Based on the benchmarks I’ve seen ARM new cores (Cortex A-72, Qualcomm Kyro, Samsung Mangoose) are starting to be a big threat even for Intel’s big cores. Since Bay Trail and Cherry Tail barely keep up with Cortex A53, they were starting to look old and totally unimpressive. Also with SOCs like MT8173 and Helio X20 we are starting to see Cortex A72 cores in devices that until a year ago were using either Cortex A53 or Cortex A7. From here I think ARM it’s gonna be a even a tougher nut for Intel to crack, either they will use their big cores to compete ARM’s cores which will probably cannibalize their prices or they will ignore the mobile devices with the risk of sometimes in the future ARM cores invading Intel traditional markets.
Isn’t an indication that the Intel strategic agreement with Rockchip is going to an end and the rumors of Allwinner merging with Rockship would be true?
Sad that ARM won’t have any competition.
While Intel’s support for running Linux on their Atom chips is not that great, we did get a Linux supported video card to use. For all its pluses at the processor level, , ARM video support is pathetic to say the least. You can’t blame vendors here, since the video cores are purely ARM.
Also, Atom runs on kernel 4.5, can’t say the same for most arm based SoC’s. Was kinda hoping competition in this space will make ARM up their game.
@@lex
The deal between Intel & Rockchip is dead.

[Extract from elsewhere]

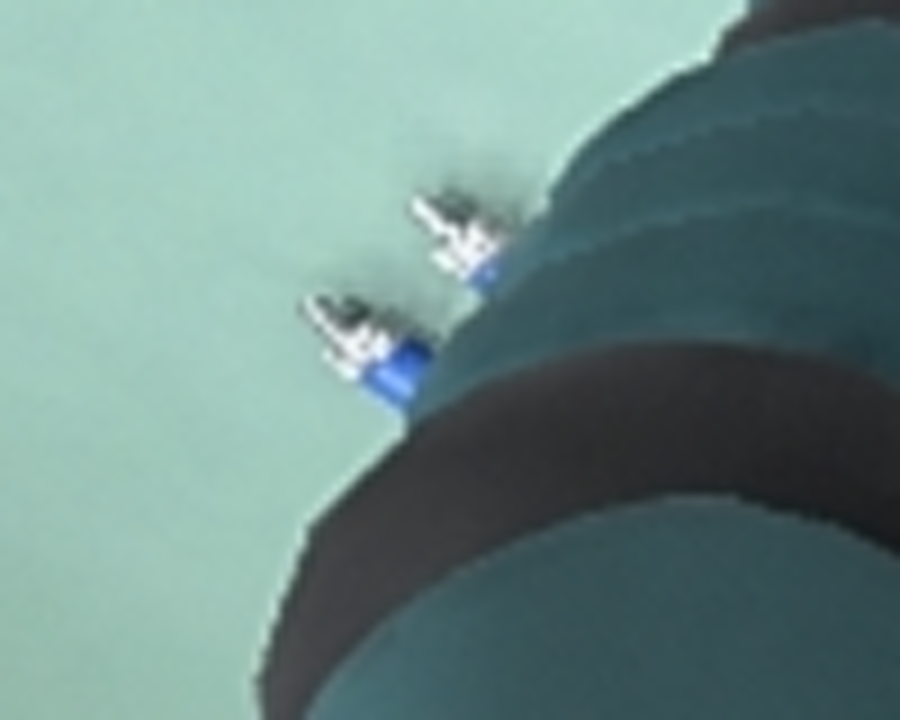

It had not worked that well to start with.
I’m sure there would still be tablets / miniPCs / compute sticks with Intel chips – some would be cheap, maybe not as chip as Atoms ones. But in my point of view this is not too critical.
The biggest problem with this move is to the rumored Microsoft Surface Phone.

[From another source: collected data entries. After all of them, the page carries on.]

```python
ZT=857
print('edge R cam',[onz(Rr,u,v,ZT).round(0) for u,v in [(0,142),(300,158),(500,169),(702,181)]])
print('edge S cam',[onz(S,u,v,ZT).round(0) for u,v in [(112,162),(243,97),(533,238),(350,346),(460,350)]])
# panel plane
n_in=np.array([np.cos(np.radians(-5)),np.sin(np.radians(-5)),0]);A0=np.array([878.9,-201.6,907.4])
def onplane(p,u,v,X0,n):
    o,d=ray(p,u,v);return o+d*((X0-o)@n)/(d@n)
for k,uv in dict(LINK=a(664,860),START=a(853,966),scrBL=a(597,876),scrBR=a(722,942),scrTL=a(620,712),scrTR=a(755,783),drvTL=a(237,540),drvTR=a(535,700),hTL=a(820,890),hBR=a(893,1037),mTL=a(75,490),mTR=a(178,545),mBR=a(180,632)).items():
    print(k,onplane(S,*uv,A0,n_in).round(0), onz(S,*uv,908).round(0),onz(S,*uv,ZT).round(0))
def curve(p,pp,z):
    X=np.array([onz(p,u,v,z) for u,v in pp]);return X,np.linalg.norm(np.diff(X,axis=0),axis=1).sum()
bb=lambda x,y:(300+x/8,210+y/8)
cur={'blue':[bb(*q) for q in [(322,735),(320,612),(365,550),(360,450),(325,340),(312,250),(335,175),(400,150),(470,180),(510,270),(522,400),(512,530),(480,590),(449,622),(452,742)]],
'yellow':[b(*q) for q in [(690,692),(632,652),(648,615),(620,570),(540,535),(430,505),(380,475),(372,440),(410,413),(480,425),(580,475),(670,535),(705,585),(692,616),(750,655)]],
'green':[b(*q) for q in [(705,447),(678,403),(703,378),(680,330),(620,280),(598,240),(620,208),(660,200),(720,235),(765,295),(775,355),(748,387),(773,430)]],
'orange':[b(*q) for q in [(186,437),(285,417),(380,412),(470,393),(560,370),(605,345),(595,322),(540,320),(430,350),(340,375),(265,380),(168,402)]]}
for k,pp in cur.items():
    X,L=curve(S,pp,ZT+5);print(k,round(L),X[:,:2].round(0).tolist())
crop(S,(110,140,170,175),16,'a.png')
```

There won’t be an x86 smartphone! This was the last hope for Microsoft, and the last hope for a breakthrough smartphone in the saturated market!

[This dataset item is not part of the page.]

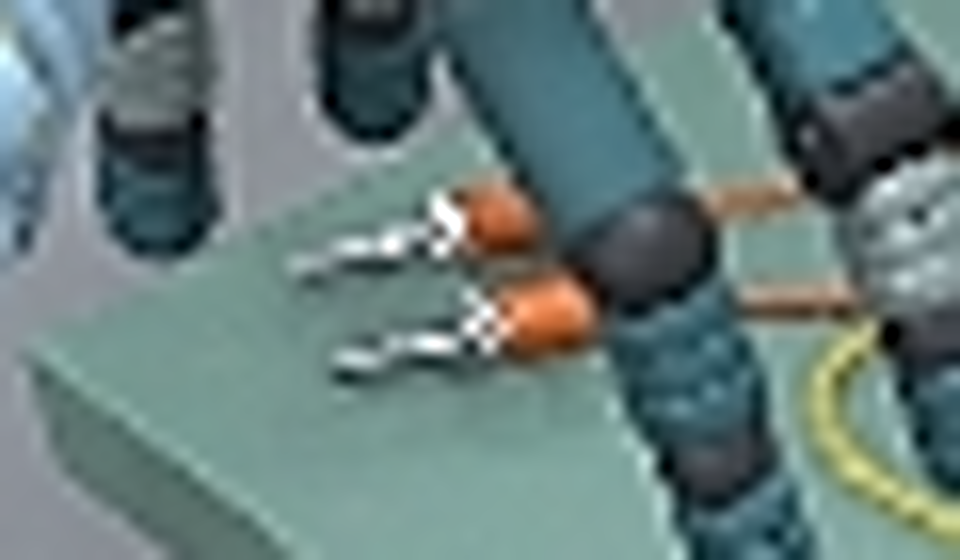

Windows 10 for Arm is D.O.A. – a total failure, and Snapdragon 830 is not a solution.
Apple is the leader of the smartphone market, even though its modem isn’t integrated in the main processor.
Intel Core M consumes low power, and is relatively capable.
So the last hope for a Surface Phone could be an ultra low power Core M and a separate modem. Is this feasible for a smartphone – A top-end one, at 1000$, for example?
@RAF
Pretty much so. Intel successfully cornered themselves redundant in that market segment, even after the multibillion $ subsidies. It’d be curious to see if Intel’s IoT Quark will escape the fate of Broxton & Sofia.
so…. no more windows tablet 7-8″?
@massimo
I guess they’d still exit, but you’d have to pay significantly more for them for the ones with the newer processors.
This is a problem. Why? Rockchip’s Linux support is nothing. It does not exist. Which means buggy Kodi, Linux and all else. The dev community have been asking for any linux drivers since 3288 and before and they don’t care.
Intel had some support on the otherhand. Rockchip is rockshit on Linux at best.
It would be a shame if Intel scale down their low cost SOC options because if they had one big advantage, they worked so well in terms of media playback.
It was refreshing not to have to have countless ARM based Android devices that have so little support and with no release of any Android ROM that actually worked as advertised and only getting close because of independent devs.
Intel getting into bed with Rockchip was always going to be a disaster and I’m surprised that the Intel execs didn’t so a little more research to see just how poor a company Rockchip are.
ARM must be ribbing their hands right now.